There is a significant development in the realm of taxation in relation to unincorporated partnerships, foreign partnerships, and family foundations. In this article, we will delve into the key aspects of the Ministerial decision and explore its implications. 

Unincorporated Partnerships not to be considered as a Taxable Person in its Own Right 

Article 2 of the decision addresses the conditions under which an Unincorporated Partnership will not be considered a Taxable Person in its own right except if it is a juridical person.  

Treatment of Unincorporated Partnerships as a Taxable Person

Article 3 focuses on the treatment of Unincorporated Partnerships (referred to as “UIP”) as Taxable Persons. It establishes that if an application is approved for a UIP to be treated as a Taxable Person under the UAE Corporate Tax Law, the application becomes irrevocable, barring exceptional circumstances with the approval of the FTA. The UIPs must notify the FTA within 20 business days of any partner joining or leaving the partnership, ensuring transparency and proper tax administration. 

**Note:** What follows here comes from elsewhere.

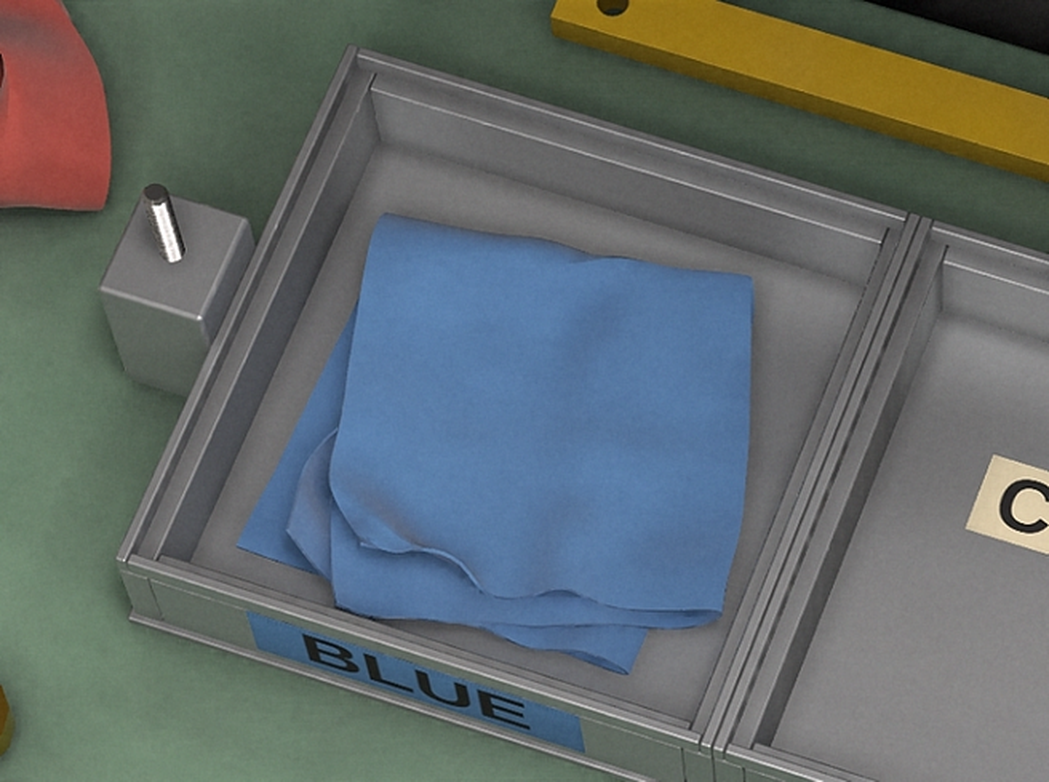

Conditions for Foreign Partnerships 

Article 4 pertains to Foreign Partnerships where certain conditions need to be met. These include the submission of an annual declaration to FTA confirming compliance with the prescribed conditions. Also, the existence of adequate arrangements for sharing tax information between the State and the jurisdiction under which the Foreign Partnership was established. 

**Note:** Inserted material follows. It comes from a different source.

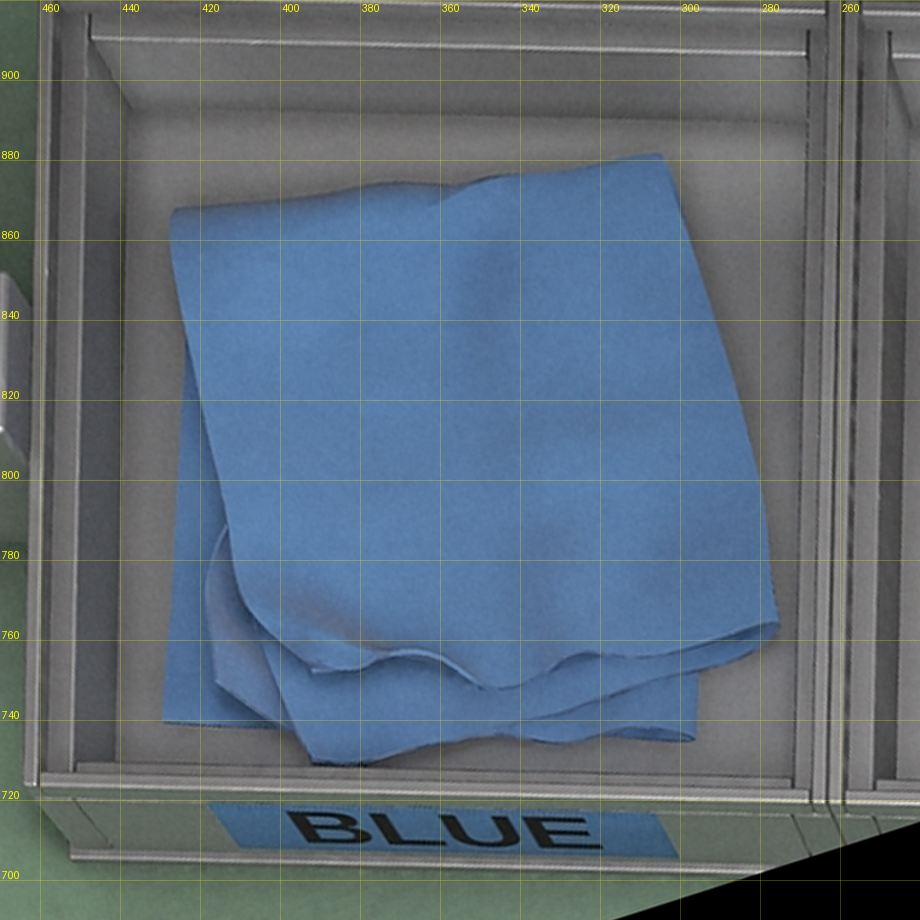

Taxation of Foreign Partnership Partners 

Additionally, Article 4 stipulates that each partner in a Foreign Partnership will be subject to taxation if they would be liable to pay taxes on their distributive share of income in the jurisdiction where they are tax residents. This provision ensures that partners’ tax obligations are aligned with their respective jurisdictions, promoting fairness and avoiding double taxation. 

Conditions for Family Foundations 

Article 5 highlights that if one or more beneficiaries of a family foundation are public benefit entities, certain conditions must be met. These conditions include beneficiaries not deriving income that would be deemed Taxable Income if derived in its own right. If this condition is not met, such income is to be distributed to the beneficiaries within six months from the end of the relevant Tax Period.  

Publication and Application

The final article, Article 6, emphasizes that the must be published and will come into effect the day after its publication. This ensures its official implementation and awareness among taxpayers, facilitating compliance with the taxation regulations outlined within the decision. 

Conclusion

The Ministerial Decision plays a crucial role in clarifying the taxation treatment of Unincorporated Partnerships. 

Want to understand the taxability of Unincorporated Partnership in the UAE? Read here.

FAQs

1. Can a UIP be treated as a Taxable Person in its own right? 

An Unincorporated Partnership cannot be treated as a Taxable Person in its own right unless it is a juridical person. 

 2. Can an application for treating Unincorporated Partnership as a Taxable Person in its own right be revoked? 

The application for treating an Unincorporated Partnership as a Taxable Person in its own right is irrevocable, except under exceptional circumstances and approval of FTA. 

3. By when should an Unincorporated Partnership notify FTA of any partner joining it? 

The Unincorporated Partnership should notify within 20 days of any partner joining it. 

4. By when should an Unincorporated Partnership notify the FTA of any partner leaving it? 

The Unincorporated Partnership should notify within 20 days of any partner leaving it.